21. The scanning and dispensing means of claim 20 wherein said boundary determination means is responsive to said scanning output signal to determine occurrences of item boundaries.

22. The scanning and dispensing means of claim 20 wherein said status detection means includes means for establishing a first preselected value and comparator means for comparing said scanning output signal and said first preselected value and for producing a status detection signal when the scanning output signal is at least equal to said first preselected value.

23. The scanning and dispensing means of claim 22 wherein said status determination means includes adjustment means operable to alter said first preselected value.

24. The scanning and dispensing means of claim 22 wherein said boundary determination means includes means for establishing a second preselected value and comparator means for comparing said scanning output signal and said second preselected value and for producing a boundary detection signal when said second preselected value is at least equal to said scanning output signal.

25. The scanning and dispensing means of claim 24 wherein said status detection means includes adjustment means operable to alter said first preselected value and said boundary determination means includes adjustment means operable to alter said second preselected value.

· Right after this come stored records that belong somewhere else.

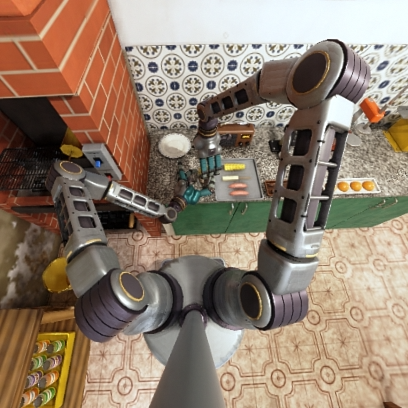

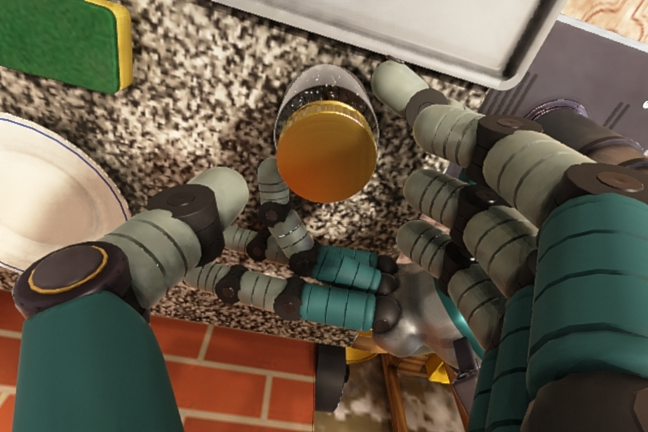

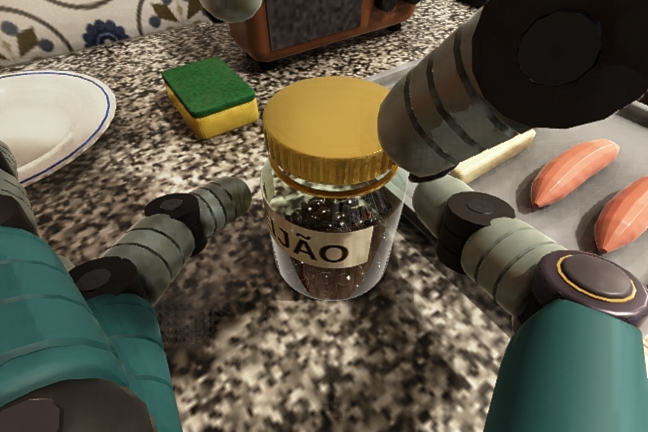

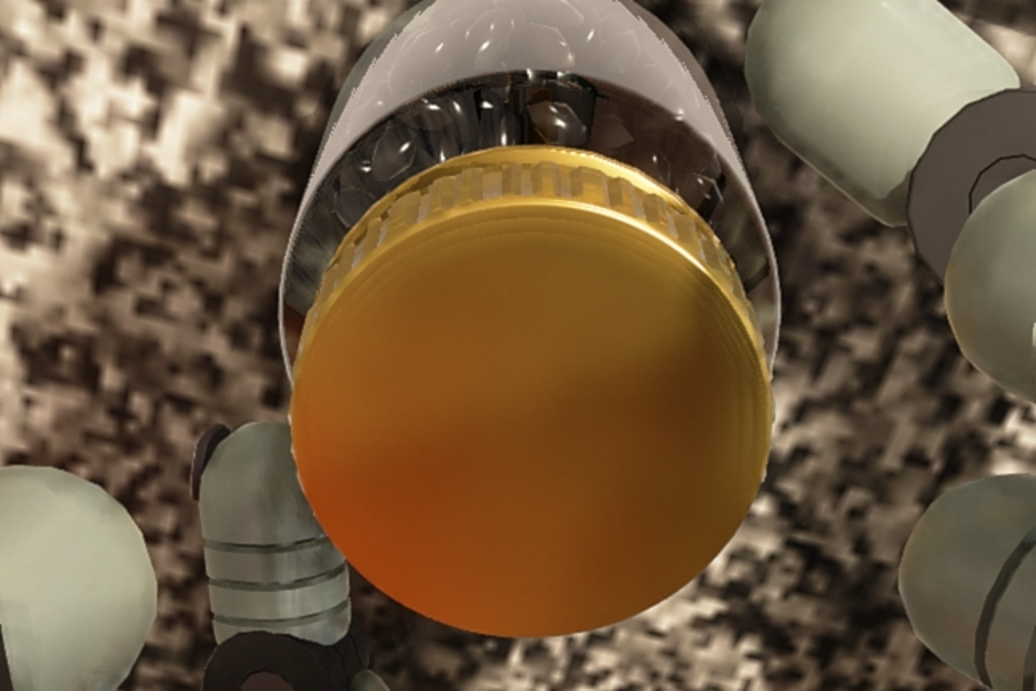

26. The scanning and dispensing means of claim 20 wherein said dispensing control means includes a timing-out means, said timing-out means operable to effect the return of said first, second, and third latch means to their initial states if detachment from the strip is not effected within a specified time period following the receipt by said first latch means of a dispense request signal.

27. The scanning and dispensing means of claim 26 wherein said latching of said first latch means in its transferred state enables said timing-out means and the return of both said first and third latch means to their initial states disables said timing-out means.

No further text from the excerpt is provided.